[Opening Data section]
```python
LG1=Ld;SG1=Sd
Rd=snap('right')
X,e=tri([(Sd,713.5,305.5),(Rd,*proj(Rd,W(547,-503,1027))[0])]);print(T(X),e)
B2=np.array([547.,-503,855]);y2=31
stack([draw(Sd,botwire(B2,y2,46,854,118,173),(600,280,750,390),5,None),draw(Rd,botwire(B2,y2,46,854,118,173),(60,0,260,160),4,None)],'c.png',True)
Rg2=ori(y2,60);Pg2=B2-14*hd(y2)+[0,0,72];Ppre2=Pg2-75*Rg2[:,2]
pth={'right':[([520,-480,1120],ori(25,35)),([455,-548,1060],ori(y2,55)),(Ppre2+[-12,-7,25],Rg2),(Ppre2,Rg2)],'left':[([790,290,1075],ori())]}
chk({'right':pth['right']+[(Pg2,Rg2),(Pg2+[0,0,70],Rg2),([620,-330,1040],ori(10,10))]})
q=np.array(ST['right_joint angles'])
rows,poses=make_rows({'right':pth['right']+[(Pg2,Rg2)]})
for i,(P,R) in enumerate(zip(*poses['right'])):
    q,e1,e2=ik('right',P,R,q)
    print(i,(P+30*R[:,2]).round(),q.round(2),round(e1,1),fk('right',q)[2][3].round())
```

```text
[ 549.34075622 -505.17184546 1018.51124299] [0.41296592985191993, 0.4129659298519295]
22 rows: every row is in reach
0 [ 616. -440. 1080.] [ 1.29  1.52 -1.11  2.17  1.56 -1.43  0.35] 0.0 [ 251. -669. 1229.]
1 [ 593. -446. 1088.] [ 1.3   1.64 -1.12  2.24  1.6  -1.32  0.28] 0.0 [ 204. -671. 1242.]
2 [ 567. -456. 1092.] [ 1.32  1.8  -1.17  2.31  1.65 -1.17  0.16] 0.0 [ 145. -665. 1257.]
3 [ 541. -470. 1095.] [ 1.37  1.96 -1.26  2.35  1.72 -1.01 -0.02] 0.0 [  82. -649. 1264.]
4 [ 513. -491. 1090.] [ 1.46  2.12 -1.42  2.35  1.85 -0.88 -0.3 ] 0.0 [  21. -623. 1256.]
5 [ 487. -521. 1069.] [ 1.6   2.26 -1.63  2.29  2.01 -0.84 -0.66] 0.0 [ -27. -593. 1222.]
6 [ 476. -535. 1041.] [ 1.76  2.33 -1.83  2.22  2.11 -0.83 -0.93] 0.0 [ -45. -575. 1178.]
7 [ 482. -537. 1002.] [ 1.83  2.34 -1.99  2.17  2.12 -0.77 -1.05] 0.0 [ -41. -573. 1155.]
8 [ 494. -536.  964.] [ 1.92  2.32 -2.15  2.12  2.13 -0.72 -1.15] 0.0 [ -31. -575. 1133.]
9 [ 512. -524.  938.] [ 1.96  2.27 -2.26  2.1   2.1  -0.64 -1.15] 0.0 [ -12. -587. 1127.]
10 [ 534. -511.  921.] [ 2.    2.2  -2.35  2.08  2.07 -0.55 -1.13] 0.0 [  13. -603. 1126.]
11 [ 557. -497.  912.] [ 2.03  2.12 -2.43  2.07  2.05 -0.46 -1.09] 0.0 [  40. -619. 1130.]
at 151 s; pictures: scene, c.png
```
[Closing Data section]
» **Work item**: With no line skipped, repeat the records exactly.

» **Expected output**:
```python
LG1=Ld;SG1=Sd
Rd=snap('right')
X,e=tri([(Sd,713.5,305.5),(Rd,*proj(Rd,W(547,-503,1027))[0])]);print(T(X),e)
B2=np.array([547.,-503,855]);y2=31
stack([draw(Sd,botwire(B2,y2,46,854,118,173),(600,280,750,390),5,None),draw(Rd,botwire(B2,y2,46,854,118,173),(60,0,260,160),4,None)],'c.png',True)
Rg2=ori(y2,60);Pg2=B2-14*hd(y2)+[0,0,72];Ppre2=Pg2-75*Rg2[:,2]
pth={'right':[([520,-480,1120],ori(25,35)),([455,-548,1060],ori(y2,55)),(Ppre2+[-12,-7,25],Rg2),(Ppre2,Rg2)],'left':[([790,290,1075],ori())]}
chk({'right':pth['right']+[(Pg2,Rg2),(Pg2+[0,0,70],Rg2),([620,-330,1040],ori(10,10))]})
q=np.array(ST['right_joint angles'])
rows,poses=make_rows({'right':pth['right']+[(Pg2,Rg2)]})
for i,(P,R) in enumerate(zip(*poses['right'])):
    q,e1,e2=ik('right',P,R,q)
    print(i,(P+30*R[:,2]).round(),q.round(2),round(e1,1),fk('right',q)[2][3].round())
```

```text
[ 549.34075622 -505.17184546 1018.51124299] [0.41296592985191993, 0.4129659298519295]
22 rows: every row is in reach
0 [ 616. -440. 1080.] [ 1.29  1.52 -1.11  2.17  1.56 -1.43  0.35] 0.0 [ 251. -669. 1229.]
1 [ 593. -446. 1088.] [ 1.3   1.64 -1.12  2.24  1.6  -1.32  0.28] 0.0 [ 204. -671. 1242.]
2 [ 567. -456. 1092.] [ 1.32  1.8  -1.17  2.31  1.65 -1.17  0.16] 0.0 [ 145. -665. 1257.]
3 [ 541. -470. 1095.] [ 1.37  1.96 -1.26  2.35  1.72 -1.01 -0.02] 0.0 [  82. -649. 1264.]
4 [ 513. -491. 1090.] [ 1.46  2.12 -1.42  2.35  1.85 -0.88 -0.3 ] 0.0 [  21. -623. 1256.]
5 [ 487. -521. 1069.] [ 1.6   2.26 -1.63  2.29  2.01 -0.84 -0.66] 0.0 [ -27. -593. 1222.]
6 [ 476. -535. 1041.] [ 1.76  2.33 -1.83  2.22  2.11 -0.83 -0.93] 0.0 [ -45. -575. 1178.]
7 [ 482. -537. 1002.] [ 1.83  2.34 -1.99  2.17  2.12 -0.77 -1.05] 0.0 [ -41. -573. 1155.]
8 [ 494. -536.  964.] [ 1.92  2.32 -2.15  2.12  2.13 -0.72 -1.15] 0.0 [ -31. -575. 1133.]
9 [ 512. -524.  938.] [ 1.96  2.27 -2.26  2.1   2.1  -0.64 -1.15] 0.0 [ -12. -587. 1127.]
10 [ 534. -511.  921.] [ 2.    2.2  -2.35  2.08  2.07 -0.55 -1.13] 0.0 [  13. -603. 1126.]
11 [ 557. -497.  912.] [ 2.03  2.12 -2.43  2.07  2.05 -0.46 -1.09] 0.0 [  40. -619. 1130.]
at 151 s; pictures: scene, c.png
```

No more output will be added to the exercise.